A subsequente guerra em Gaza, por seu turno, matou mais de 64.000 pessoas, segundo as autoridades locais, e observadores internacionais dizem estar em curso uma fome no território.
A Convenção das Nações Unidas sobre o Genocídio, de 1948, adoptada no rescaldo do Holocausto, ou seja, da morte de milhões de judeus às mãos da Alemanha Nazi, define o genocídio como um conjunto de crimes “com a intenção de destruir, no seu todo ou em parte, um grupo nacional, étnico, racial ou religioso”.
Para se considerar que ocorreu um genocídio, pelo menos um de cinco actos, sob a intenção anteriormente referida, tem de acontecer. A comissão de inquérito da ONU considerou que ocorreram quatro em Gaza: mortes, a inflicção de danos físicos ou mentais graves, a inflicção deliberada de condições de vida em vista à destruição total ou em parte dos palestinianos, e a imposição de medidas destinadas a evitar nascimentos. O relatório cita entrevistas com vítimas, testemunhas e médicos, documentos de veracidade confirmada e imagens de satélite para sustentar as acusações.

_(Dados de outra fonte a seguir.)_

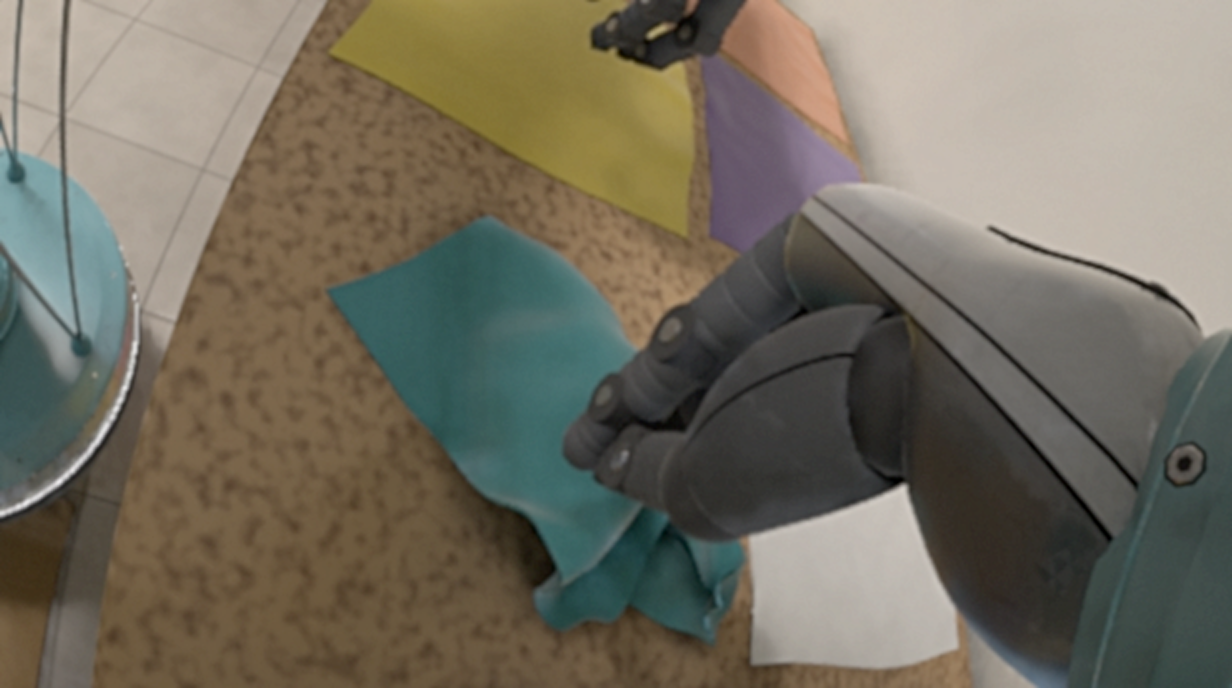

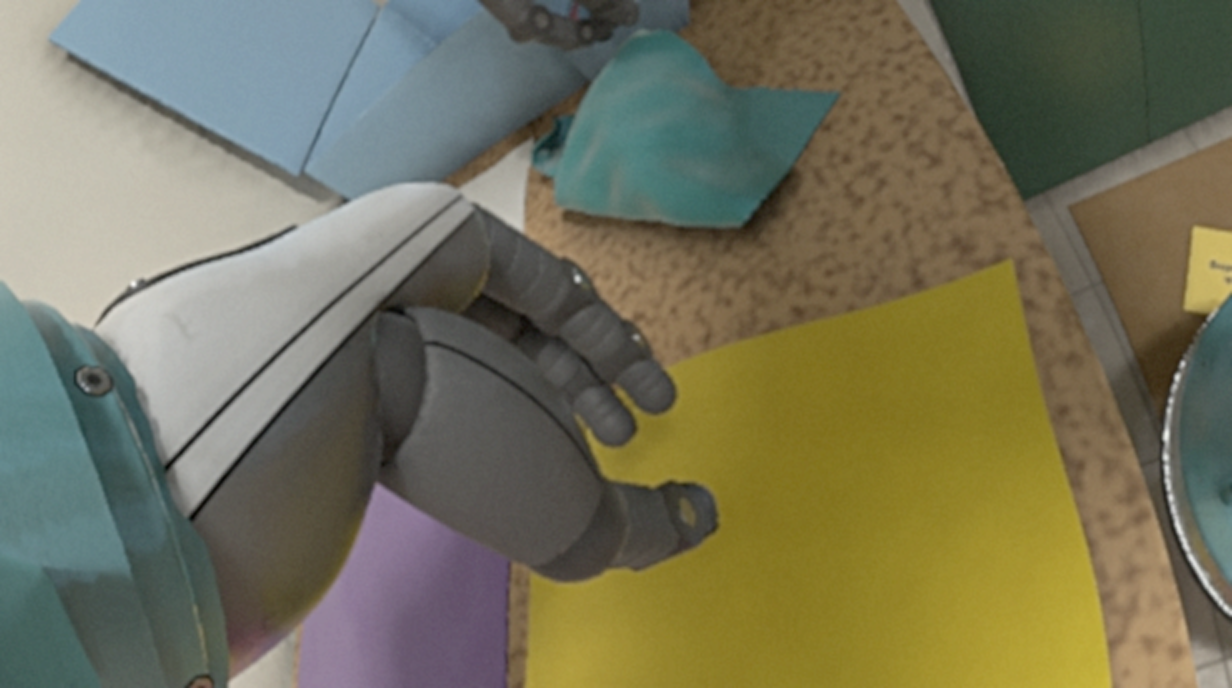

O documento também conclui que várias afirmações de Netanyahu e de outros responsáveis israelitas são “prova directa de intenção genocida”. Cita, por exemplo, uma carta do primeiro-ministro aos soldados israelitas, redigida em Novembro de 2023, em que descreve a guerra em Gaza como uma “guerra santa de aniquilação total”, citando o Velho Testamento. O Presidente israelita Isaac Herzog e o ex-ministro da Defesa, Yoav Gallant, também são visados pela acusação.
Pillay, hoje com 83 anos, presidiu a um tribunal das Nações Unidas para o genocídio do Ruanda, em que morreram mais de um milhão de pessoas em 1994, e considerou que ambas as situações são comparáveis: “Desumanizas as vítimas. Dizes que são animais, e então, sem consciência, podes matá-las.”